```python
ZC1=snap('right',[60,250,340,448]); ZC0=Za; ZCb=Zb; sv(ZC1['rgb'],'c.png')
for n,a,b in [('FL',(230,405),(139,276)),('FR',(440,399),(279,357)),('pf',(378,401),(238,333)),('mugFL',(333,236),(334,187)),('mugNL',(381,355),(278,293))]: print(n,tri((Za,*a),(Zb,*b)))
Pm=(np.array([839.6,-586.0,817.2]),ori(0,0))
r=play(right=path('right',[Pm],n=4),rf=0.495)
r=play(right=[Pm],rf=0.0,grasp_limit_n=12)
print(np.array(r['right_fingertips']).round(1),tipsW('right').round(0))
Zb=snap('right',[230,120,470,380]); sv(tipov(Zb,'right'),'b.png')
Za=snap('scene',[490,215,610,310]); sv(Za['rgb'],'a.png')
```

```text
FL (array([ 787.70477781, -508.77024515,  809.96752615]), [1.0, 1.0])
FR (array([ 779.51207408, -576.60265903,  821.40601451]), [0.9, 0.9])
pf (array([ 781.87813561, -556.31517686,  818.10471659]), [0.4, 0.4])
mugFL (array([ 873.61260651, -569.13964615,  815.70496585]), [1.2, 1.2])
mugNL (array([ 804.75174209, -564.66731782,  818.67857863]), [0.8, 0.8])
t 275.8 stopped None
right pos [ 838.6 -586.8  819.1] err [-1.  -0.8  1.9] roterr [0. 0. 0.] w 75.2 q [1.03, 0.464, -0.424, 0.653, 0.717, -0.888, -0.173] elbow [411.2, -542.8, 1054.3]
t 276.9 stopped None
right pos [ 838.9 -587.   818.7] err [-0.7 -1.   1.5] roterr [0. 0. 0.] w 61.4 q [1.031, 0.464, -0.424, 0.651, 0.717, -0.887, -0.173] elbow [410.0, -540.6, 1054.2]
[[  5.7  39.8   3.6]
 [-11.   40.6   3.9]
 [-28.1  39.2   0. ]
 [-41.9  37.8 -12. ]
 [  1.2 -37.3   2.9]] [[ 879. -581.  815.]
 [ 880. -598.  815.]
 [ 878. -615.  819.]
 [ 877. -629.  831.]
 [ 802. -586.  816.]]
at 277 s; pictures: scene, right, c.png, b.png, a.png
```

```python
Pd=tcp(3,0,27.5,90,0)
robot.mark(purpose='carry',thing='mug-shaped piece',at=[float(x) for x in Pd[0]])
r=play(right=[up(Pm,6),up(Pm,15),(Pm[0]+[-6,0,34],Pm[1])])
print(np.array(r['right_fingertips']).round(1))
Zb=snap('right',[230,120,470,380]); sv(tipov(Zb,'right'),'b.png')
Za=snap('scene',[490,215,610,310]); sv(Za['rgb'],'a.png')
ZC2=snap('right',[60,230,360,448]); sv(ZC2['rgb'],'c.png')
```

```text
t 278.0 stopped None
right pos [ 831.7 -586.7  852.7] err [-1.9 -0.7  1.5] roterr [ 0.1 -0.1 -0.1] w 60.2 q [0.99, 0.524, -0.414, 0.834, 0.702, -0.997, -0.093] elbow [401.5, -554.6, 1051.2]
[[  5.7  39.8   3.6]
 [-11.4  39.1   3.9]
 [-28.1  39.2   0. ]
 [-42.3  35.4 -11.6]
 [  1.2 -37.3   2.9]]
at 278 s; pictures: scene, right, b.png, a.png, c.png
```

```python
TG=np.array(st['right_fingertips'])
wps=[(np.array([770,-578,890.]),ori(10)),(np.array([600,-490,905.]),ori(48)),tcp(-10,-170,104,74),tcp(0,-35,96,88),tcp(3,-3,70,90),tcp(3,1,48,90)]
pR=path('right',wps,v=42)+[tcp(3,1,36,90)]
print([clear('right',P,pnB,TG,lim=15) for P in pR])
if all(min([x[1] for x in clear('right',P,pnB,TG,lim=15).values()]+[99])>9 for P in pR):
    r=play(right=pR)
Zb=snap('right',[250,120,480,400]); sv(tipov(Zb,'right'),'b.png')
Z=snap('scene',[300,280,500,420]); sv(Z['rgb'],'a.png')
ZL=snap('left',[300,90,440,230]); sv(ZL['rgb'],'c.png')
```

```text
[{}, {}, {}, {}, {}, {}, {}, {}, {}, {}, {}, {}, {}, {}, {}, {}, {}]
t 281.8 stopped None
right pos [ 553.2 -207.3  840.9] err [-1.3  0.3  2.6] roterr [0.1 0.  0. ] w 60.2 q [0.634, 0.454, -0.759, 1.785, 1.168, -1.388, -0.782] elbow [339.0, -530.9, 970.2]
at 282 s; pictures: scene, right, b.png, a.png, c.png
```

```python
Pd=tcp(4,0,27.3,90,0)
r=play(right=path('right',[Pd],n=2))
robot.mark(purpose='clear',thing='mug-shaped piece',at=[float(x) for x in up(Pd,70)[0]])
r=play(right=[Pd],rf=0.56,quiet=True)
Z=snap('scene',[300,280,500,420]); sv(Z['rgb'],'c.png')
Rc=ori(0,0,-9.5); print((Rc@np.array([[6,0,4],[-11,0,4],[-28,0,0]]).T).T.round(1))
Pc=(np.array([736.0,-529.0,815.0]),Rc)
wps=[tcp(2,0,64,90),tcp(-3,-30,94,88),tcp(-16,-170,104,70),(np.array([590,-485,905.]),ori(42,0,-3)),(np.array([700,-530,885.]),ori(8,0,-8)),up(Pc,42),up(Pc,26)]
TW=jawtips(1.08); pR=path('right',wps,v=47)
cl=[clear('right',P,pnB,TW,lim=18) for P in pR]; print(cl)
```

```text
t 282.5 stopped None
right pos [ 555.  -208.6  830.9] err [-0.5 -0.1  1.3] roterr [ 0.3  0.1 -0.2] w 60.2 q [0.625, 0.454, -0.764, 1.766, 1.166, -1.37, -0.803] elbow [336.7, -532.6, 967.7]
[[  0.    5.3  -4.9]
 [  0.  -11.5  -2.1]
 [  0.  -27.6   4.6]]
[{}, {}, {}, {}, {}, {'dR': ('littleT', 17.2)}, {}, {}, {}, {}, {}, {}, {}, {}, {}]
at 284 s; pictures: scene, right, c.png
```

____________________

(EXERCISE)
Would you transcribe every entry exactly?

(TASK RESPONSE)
```python
ZC1=snap('right',[60,250,340,448]); ZC0=Za; ZCb=Zb; sv(ZC1['rgb'],'c.png')
for n,a,b in [('FL',(230,405),(139,276)),('FR',(440,399),(279,357)),('pf',(378,401),(238,333)),('mugFL',(333,236),(334,187)),('mugNL',(381,355),(278,293))]: print(n,tri((Za,*a),(Zb,*b)))
Pm=(np.array([839.6,-586.0,817.2]),ori(0,0))
r=play(right=path('right',[Pm],n=4),rf=0.495)
r=play(right=[Pm],rf=0.0,grasp_limit_n=12)
print(np.array(r['right_fingertips']).round(1),tipsW('right').round(0))
Zb=snap('right',[230,120,470,380]); sv(tipov(Zb,'right'),'b.png')
Za=snap('scene',[490,215,610,310]); sv(Za['rgb'],'a.png')
```

```text
FL (array([ 787.70477781, -508.77024515,  809.96752615]), [1.0, 1.0])
FR (array([ 779.51207408, -576.60265903,  821.40601451]), [0.9, 0.9])
pf (array([ 781.87813561, -556.31517686,  818.10471659]), [0.4, 0.4])
mugFL (array([ 873.61260651, -569.13964615,  815.70496585]), [1.2, 1.2])
mugNL (array([ 804.75174209, -564.66731782,  818.67857863]), [0.8, 0.8])
t 275.8 stopped None
right pos [ 838.6 -586.8  819.1] err [-1.  -0.8  1.9] roterr [0. 0. 0.] w 75.2 q [1.03, 0.464, -0.424, 0.653, 0.717, -0.888, -0.173] elbow [411.2, -542.8, 1054.3]
t 276.9 stopped None
right pos [ 838.9 -587.   818.7] err [-0.7 -1.   1.5] roterr [0. 0. 0.] w 61.4 q [1.031, 0.464, -0.424, 0.651, 0.717, -0.887, -0.173] elbow [410.0, -540.6, 1054.2]
[[  5.7  39.8   3.6]
 [-11.   40.6   3.9]
 [-28.1  39.2   0. ]
 [-41.9  37.8 -12. ]
 [  1.2 -37.3   2.9]] [[ 879. -581.  815.]
 [ 880. -598.  815.]
 [ 878. -615.  819.]
 [ 877. -629.  831.]
 [ 802. -586.  816.]]
at 277 s; pictures: scene, right, c.png, b.png, a.png
```

```python
Pd=tcp(3,0,27.5,90,0)
robot.mark(purpose='carry',thing='mug-shaped piece',at=[float(x) for x in Pd[0]])
r=play(right=[up(Pm,6),up(Pm,15),(Pm[0]+[-6,0,34],Pm[1])])
print(np.array(r['right_fingertips']).round(1))
Zb=snap('right',[230,120,470,380]); sv(tipov(Zb,'right'),'b.png')
Za=snap('scene',[490,215,610,310]); sv(Za['rgb'],'a.png')
ZC2=snap('right',[60,230,360,448]); sv(ZC2['rgb'],'c.png')
```

```text
t 278.0 stopped None
right pos [ 831.7 -586.7  852.7] err [-1.9 -0.7  1.5] roterr [ 0.1 -0.1 -0.1] w 60.2 q [0.99, 0.524, -0.414, 0.834, 0.702, -0.997, -0.093] elbow [401.5, -554.6, 1051.2]
[[  5.7  39.8   3.6]
 [-11.4  39.1   3.9]
 [-28.1  39.2   0. ]
 [-42.3  35.4 -11.6]
 [  1.2 -37.3   2.9]]
at 278 s; pictures: scene, right, b.png, a.png, c.png
```

```python
TG=np.array(st['right_fingertips'])
wps=[(np.array([770,-578,890.]),ori(10)),(np.array([600,-490,905.]),ori(48)),tcp(-10,-170,104,74),tcp(0,-35,96,88),tcp(3,-3,70,90),tcp(3,1,48,90)]
pR=path('right',wps,v=42)+[tcp(3,1,36,90)]
print([clear('right',P,pnB,TG,lim=15) for P in pR])
if all(min([x[1] for x in clear('right',P,pnB,TG,lim=15).values()]+[99])>9 for P in pR):
    r=play(right=pR)
Zb=snap('right',[250,120,480,400]); sv(tipov(Zb,'right'),'b.png')
Z=snap('scene',[300,280,500,420]); sv(Z['rgb'],'a.png')
ZL=snap('left',[300,90,440,230]); sv(ZL['rgb'],'c.png')
```

```text
[{}, {}, {}, {}, {}, {}, {}, {}, {}, {}, {}, {}, {}, {}, {}, {}, {}]
t 281.8 stopped None
right pos [ 553.2 -207.3  840.9] err [-1.3  0.3  2.6] roterr [0.1 0.  0. ] w 60.2 q [0.634, 0.454, -0.759, 1.785, 1.168, -1.388, -0.782] elbow [339.0, -530.9, 970.2]
at 282 s; pictures: scene, right, b.png, a.png, c.png
```

```python
Pd=tcp(4,0,27.3,90,0)
r=play(right=path('right',[Pd],n=2))
robot.mark(purpose='clear',thing='mug-shaped piece',at=[float(x) for x in up(Pd,70)[0]])
r=play(right=[Pd],rf=0.56,quiet=True)
Z=snap('scene',[300,280,500,420]); sv(Z['rgb'],'c.png')
Rc=ori(0,0,-9.5); print((Rc@np.array([[6,0,4],[-11,0,4],[-28,0,0]]).T).T.round(1))
Pc=(np.array([736.0,-529.0,815.0]),Rc)
wps=[tcp(2,0,64,90),tcp(-3,-30,94,88),tcp(-16,-170,104,70),(np.array([590,-485,905.]),ori(42,0,-3)),(np.array([700,-530,885.]),ori(8,0,-8)),up(Pc,42),up(Pc,26)]
TW=jawtips(1.08); pR=path('right',wps,v=47)
cl=[clear('right',P,pnB,TW,lim=18) for P in pR]; print(cl)
```

```text
t 282.5 stopped None
right pos [ 555.  -208.6  830.9] err [-0.5 -0.1  1.3] roterr [ 0.3  0.1 -0.2] w 60.2 q [0.625, 0.454, -0.764, 1.766, 1.166, -1.37, -0.803] elbow [336.7, -532.6, 967.7]
[[  0.    5.3  -4.9]
 [  0.  -11.5  -2.1]
 [  0.  -27.6   4.6]]
[{}, {}, {}, {}, {}, {'dR': ('littleT', 17.2)}, {}, {}, {}, {}, {}, {}, {}, {}, {}]
at 284 s; pictures: scene, right, c.png
```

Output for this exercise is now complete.